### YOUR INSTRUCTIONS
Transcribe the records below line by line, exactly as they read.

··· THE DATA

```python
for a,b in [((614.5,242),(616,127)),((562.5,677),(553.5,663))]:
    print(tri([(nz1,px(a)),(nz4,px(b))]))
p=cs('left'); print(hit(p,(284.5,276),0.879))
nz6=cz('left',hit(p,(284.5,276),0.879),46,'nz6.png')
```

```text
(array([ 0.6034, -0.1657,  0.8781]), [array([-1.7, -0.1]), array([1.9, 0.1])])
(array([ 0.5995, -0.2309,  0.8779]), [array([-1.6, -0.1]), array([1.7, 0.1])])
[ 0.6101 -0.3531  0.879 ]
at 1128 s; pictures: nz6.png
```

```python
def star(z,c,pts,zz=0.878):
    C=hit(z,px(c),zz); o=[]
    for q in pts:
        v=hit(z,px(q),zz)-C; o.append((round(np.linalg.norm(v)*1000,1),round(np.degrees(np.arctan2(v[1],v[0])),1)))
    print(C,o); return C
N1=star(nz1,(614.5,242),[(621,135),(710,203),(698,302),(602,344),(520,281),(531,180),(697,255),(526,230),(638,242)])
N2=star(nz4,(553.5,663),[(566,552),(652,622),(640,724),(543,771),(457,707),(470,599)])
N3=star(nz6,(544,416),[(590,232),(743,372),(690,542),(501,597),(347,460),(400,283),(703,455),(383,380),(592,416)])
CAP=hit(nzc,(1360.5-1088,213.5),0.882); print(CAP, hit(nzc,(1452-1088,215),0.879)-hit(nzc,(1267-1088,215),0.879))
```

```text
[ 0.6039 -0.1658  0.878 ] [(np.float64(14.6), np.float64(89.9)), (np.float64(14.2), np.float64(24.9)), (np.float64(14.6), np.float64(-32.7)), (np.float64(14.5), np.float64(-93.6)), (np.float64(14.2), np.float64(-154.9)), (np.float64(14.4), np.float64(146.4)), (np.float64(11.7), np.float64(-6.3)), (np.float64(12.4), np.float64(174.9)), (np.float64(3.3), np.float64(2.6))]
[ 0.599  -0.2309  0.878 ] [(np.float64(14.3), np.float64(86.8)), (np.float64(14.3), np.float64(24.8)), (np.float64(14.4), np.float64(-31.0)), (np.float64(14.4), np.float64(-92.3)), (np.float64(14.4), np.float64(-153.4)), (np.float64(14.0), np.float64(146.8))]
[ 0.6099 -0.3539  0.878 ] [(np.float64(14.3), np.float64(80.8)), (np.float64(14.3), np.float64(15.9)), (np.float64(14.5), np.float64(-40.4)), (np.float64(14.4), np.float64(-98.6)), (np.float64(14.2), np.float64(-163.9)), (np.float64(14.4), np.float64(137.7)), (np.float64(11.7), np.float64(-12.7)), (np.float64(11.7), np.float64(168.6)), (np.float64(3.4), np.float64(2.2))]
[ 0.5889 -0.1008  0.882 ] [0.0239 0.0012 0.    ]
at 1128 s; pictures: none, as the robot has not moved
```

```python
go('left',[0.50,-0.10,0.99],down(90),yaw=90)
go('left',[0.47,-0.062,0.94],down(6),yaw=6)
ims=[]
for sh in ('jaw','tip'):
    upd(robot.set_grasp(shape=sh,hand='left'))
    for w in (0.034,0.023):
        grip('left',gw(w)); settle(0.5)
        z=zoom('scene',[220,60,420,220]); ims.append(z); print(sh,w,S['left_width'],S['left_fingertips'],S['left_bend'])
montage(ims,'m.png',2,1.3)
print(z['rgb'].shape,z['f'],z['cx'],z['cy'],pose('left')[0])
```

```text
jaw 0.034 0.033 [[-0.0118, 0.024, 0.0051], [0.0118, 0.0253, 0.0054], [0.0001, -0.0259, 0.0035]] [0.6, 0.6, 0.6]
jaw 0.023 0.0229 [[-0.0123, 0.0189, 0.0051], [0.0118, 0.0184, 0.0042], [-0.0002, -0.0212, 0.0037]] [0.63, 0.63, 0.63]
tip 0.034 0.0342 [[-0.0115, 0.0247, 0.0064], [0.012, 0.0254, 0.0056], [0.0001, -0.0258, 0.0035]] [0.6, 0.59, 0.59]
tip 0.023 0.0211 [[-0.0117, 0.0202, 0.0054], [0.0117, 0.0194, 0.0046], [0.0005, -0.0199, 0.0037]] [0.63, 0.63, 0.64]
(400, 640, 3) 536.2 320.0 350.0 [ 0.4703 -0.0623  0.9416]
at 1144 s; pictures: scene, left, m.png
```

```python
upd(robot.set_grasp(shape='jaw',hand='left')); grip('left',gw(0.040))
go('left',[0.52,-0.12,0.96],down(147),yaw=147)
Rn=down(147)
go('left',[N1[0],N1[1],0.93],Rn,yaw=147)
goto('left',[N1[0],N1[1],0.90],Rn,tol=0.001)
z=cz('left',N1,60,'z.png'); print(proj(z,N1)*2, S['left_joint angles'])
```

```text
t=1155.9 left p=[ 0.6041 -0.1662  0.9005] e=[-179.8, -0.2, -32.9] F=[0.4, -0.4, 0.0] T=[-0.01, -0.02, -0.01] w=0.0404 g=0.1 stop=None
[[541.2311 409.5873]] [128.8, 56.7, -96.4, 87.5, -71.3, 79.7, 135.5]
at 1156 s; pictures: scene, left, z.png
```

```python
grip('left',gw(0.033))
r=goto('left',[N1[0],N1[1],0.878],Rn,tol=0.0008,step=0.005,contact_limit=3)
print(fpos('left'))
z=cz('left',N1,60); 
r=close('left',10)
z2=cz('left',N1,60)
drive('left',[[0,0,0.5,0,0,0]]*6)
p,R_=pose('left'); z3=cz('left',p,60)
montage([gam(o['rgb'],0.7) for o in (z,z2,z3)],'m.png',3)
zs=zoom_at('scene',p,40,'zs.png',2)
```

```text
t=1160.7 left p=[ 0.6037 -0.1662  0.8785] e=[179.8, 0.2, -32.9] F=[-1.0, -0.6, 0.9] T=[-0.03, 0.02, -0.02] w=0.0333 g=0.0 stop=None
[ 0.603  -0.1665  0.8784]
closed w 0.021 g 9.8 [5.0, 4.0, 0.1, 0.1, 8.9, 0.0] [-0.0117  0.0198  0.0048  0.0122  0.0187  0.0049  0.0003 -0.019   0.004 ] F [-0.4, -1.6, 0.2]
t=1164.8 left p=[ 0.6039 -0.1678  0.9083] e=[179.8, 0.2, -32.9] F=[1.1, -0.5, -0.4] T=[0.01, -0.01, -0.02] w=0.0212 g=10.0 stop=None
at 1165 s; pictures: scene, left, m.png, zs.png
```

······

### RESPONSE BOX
```python
for a,b in [((614.5,242),(616,127)),((562.5,677),(553.5,663))]:
    print(tri([(nz1,px(a)),(nz4,px(b))]))
p=cs('left'); print(hit(p,(284.5,276),0.879))
nz6=cz('left',hit(p,(284.5,276),0.879),46,'nz6.png')
```

```text
(array([ 0.6034, -0.1657,  0.8781]), [array([-1.7, -0.1]), array([1.9, 0.1])])
(array([ 0.5995, -0.2309,  0.8779]), [array([-1.6, -0.1]), array([1.7, 0.1])])
[ 0.6101 -0.3531  0.879 ]
at 1128 s; pictures: nz6.png
```

```python
def star(z,c,pts,zz=0.878):
    C=hit(z,px(c),zz); o=[]
    for q in pts:
        v=hit(z,px(q),zz)-C; o.append((round(np.linalg.norm(v)*1000,1),round(np.degrees(np.arctan2(v[1],v[0])),1)))
    print(C,o); return C
N1=star(nz1,(614.5,242),[(621,135),(710,203),(698,302),(602,344),(520,281),(531,180),(697,255),(526,230),(638,242)])
N2=star(nz4,(553.5,663),[(566,552),(652,622),(640,724),(543,771),(457,707),(470,599)])
N3=star(nz6,(544,416),[(590,232),(743,372),(690,542),(501,597),(347,460),(400,283),(703,455),(383,380),(592,416)])
CAP=hit(nzc,(1360.5-1088,213.5),0.882); print(CAP, hit(nzc,(1452-1088,215),0.879)-hit(nzc,(1267-1088,215),0.879))
```

```text
[ 0.6039 -0.1658  0.878 ] [(np.float64(14.6), np.float64(89.9)), (np.float64(14.2), np.float64(24.9)), (np.float64(14.6), np.float64(-32.7)), (np.float64(14.5), np.float64(-93.6)), (np.float64(14.2), np.float64(-154.9)), (np.float64(14.4), np.float64(146.4)), (np.float64(11.7), np.float64(-6.3)), (np.float64(12.4), np.float64(174.9)), (np.float64(3.3), np.float64(2.6))]
[ 0.599  -0.2309  0.878 ] [(np.float64(14.3), np.float64(86.8)), (np.float64(14.3), np.float64(24.8)), (np.float64(14.4), np.float64(-31.0)), (np.float64(14.4), np.float64(-92.3)), (np.float64(14.4), np.float64(-153.4)), (np.float64(14.0), np.float64(146.8))]
[ 0.6099 -0.3539  0.878 ] [(np.float64(14.3), np.float64(80.8)), (np.float64(14.3), np.float64(15.9)), (np.float64(14.5), np.float64(-40.4)), (np.float64(14.4), np.float64(-98.6)), (np.float64(14.2), np.float64(-163.9)), (np.float64(14.4), np.float64(137.7)), (np.float64(11.7), np.float64(-12.7)), (np.float64(11.7), np.float64(168.6)), (np.float64(3.4), np.float64(2.2))]
[ 0.5889 -0.1008  0.882 ] [0.0239 0.0012 0.    ]
at 1128 s; pictures: none, as the robot has not moved
```

```python
go('left',[0.50,-0.10,0.99],down(90),yaw=90)
go('left',[0.47,-0.062,0.94],down(6),yaw=6)
ims=[]
for sh in ('jaw','tip'):
    upd(robot.set_grasp(shape=sh,hand='left'))
    for w in (0.034,0.023):
        grip('left',gw(w)); settle(0.5)
        z=zoom('scene',[220,60,420,220]); ims.append(z); print(sh,w,S['left_width'],S['left_fingertips'],S['left_bend'])
montage(ims,'m.png',2,1.3)
print(z['rgb'].shape,z['f'],z['cx'],z['cy'],pose('left')[0])
```

```text
jaw 0.034 0.033 [[-0.0118, 0.024, 0.0051], [0.0118, 0.0253, 0.0054], [0.0001, -0.0259, 0.0035]] [0.6, 0.6, 0.6]
jaw 0.023 0.0229 [[-0.0123, 0.0189, 0.0051], [0.0118, 0.0184, 0.0042], [-0.0002, -0.0212, 0.0037]] [0.63, 0.63, 0.63]
tip 0.034 0.0342 [[-0.0115, 0.0247, 0.0064], [0.012, 0.0254, 0.0056], [0.0001, -0.0258, 0.0035]] [0.6, 0.59, 0.59]
tip 0.023 0.0211 [[-0.0117, 0.0202, 0.0054], [0.0117, 0.0194, 0.0046], [0.0005, -0.0199, 0.0037]] [0.63, 0.63, 0.64]
(400, 640, 3) 536.2 320.0 350.0 [ 0.4703 -0.0623  0.9416]
at 1144 s; pictures: scene, left, m.png
```

```python
upd(robot.set_grasp(shape='jaw',hand='left')); grip('left',gw(0.040))
go('left',[0.52,-0.12,0.96],down(147),yaw=147)
Rn=down(147)
go('left',[N1[0],N1[1],0.93],Rn,yaw=147)
goto('left',[N1[0],N1[1],0.90],Rn,tol=0.001)
z=cz('left',N1,60,'z.png'); print(proj(z,N1)*2, S['left_joint angles'])
```

```text
t=1155.9 left p=[ 0.6041 -0.1662  0.9005] e=[-179.8, -0.2, -32.9] F=[0.4, -0.4, 0.0] T=[-0.01, -0.02, -0.01] w=0.0404 g=0.1 stop=None
[[541.2311 409.5873]] [128.8, 56.7, -96.4, 87.5, -71.3, 79.7, 135.5]
at 1156 s; pictures: scene, left, z.png
```

```python
grip('left',gw(0.033))
r=goto('left',[N1[0],N1[1],0.878],Rn,tol=0.0008,step=0.005,contact_limit=3)
print(fpos('left'))
z=cz('left',N1,60); 
r=close('left',10)
z2=cz('left',N1,60)
drive('left',[[0,0,0.5,0,0,0]]*6)
p,R_=pose('left'); z3=cz('left',p,60)
montage([gam(o['rgb'],0.7) for o in (z,z2,z3)],'m.png',3)
zs=zoom_at('scene',p,40,'zs.png',2)
```

```text
t=1160.7 left p=[ 0.6037 -0.1662  0.8785] e=[179.8, 0.2, -32.9] F=[-1.0, -0.6, 0.9] T=[-0.03, 0.02, -0.02] w=0.0333 g=0.0 stop=None
[ 0.603  -0.1665  0.8784]
closed w 0.021 g 9.8 [5.0, 4.0, 0.1, 0.1, 8.9, 0.0] [-0.0117  0.0198  0.0048  0.0122  0.0187  0.0049  0.0003 -0.019   0.004 ] F [-0.4, -1.6, 0.2]
t=1164.8 left p=[ 0.6039 -0.1678  0.9083] e=[179.8, 0.2, -32.9] F=[1.1, -0.5, -0.4] T=[0.01, -0.01, -0.02] w=0.0212 g=10.0 stop=None
at 1165 s; pictures: scene, left, m.png, zs.png
```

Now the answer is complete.